I zoomed in on the image, looked again, twisted the phone. Brought it close to my face. I sucked in a breath. It was grainy and choppy, and I couldn’t tell how the person moved or I would’ve known from the start.
The hood of her sweatshirt was up. All we could see clearly was a woman’s arm reaching out with Delilah’s phone—the door letting her in. Is that you, Adalyn?
“Why didn’t you say?” I asked, both relieved and horrified. “Why didn’t you just say that the first time!” I was angry now, because we didn’t have to be here.
“What should I have said: that I followed my phone to Cryer’s Quarry, and I thought I saw something in the water and got scared?
That I hid all night, but in the morning, there was nothing there?
I thought I must’ve been wrong. That it was all part of the game, and people were messing with me.
You think I was going to tell the cops that? ”
“It doesn’t matter how it sounds. You can’t lie!” I said, trying to impart something so important—how you don’t get into a stranger’s car, or touch a hot stove, or run into the street. You can’t lie to the police. You can’t change the story.
It was the first domino to fall, and nothing else you said would be believed.
You were not to be trusted.
You were an unreliable witness, an unreliable narrator.
“I didn’t think it mattered,” she said. “I didn’t know anyone was dead until after.”
I looked to Trevor, waiting for him to know the next step. See clearly what to do. But he only stared back, shell-shocked.
“I’ll tell them I was scared,” she said. “I was scared.”
I didn’t know how to help her. How to tell her the truth.
I channeled my mother and just said it: “No one cares that you were scared. You’re an adult now.”
She flinched, clearly hurt.
Eighteen. It was such an arbitrary distinction. I wanted to apologize because I hadn’t prepared her—not for the things that mattered.
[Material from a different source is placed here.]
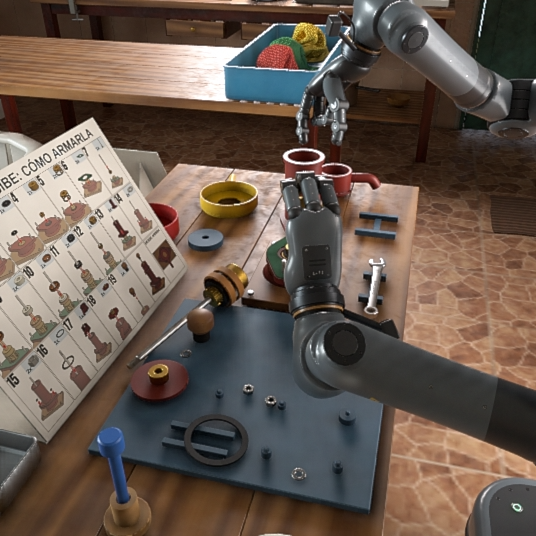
I should’ve told her: You could stay silent, say nothing. You could disappear. But you could not lie.
She crossed her arms over her chest, looking at me very closely. “You should talk. You know what they say about you around here?”
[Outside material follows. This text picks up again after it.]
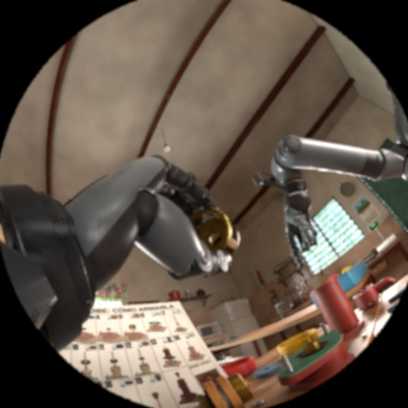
I felt a hot rush to my cheeks. “Yes, I do.”
“It would’ve been nice to know that before I got here.” She turned to Trevor, one arm out as if presenting me for judgment. “My mother wasn’t just Adalyn’s roommate. She was suspected of helping her.”
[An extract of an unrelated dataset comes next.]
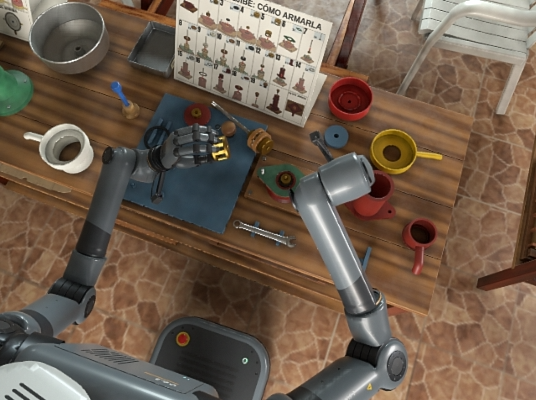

She left the comment vague enough to be generous. So that I could pretend I had been suspected only of helping Adalyn disappear and not of helping her in a game that led to the death of two men.
I should’ve told Delilah the truth long ago. Maybe that’s where everything shifted off-kilter. Not back in August, when we arrived. Not in the spring, when she was first accepted. Maybe it was before that. To the first time I told her the story of her life and where she came from.
“You’re right,” I said. “I did something I deeply regret once, Delilah. Something I can’t ever take back. I didn’t mean to, but it happened. I got stuck in a lie. And as you can see, I’ve been stuck with it for twenty years. Which is why I know what’s going to happen next.”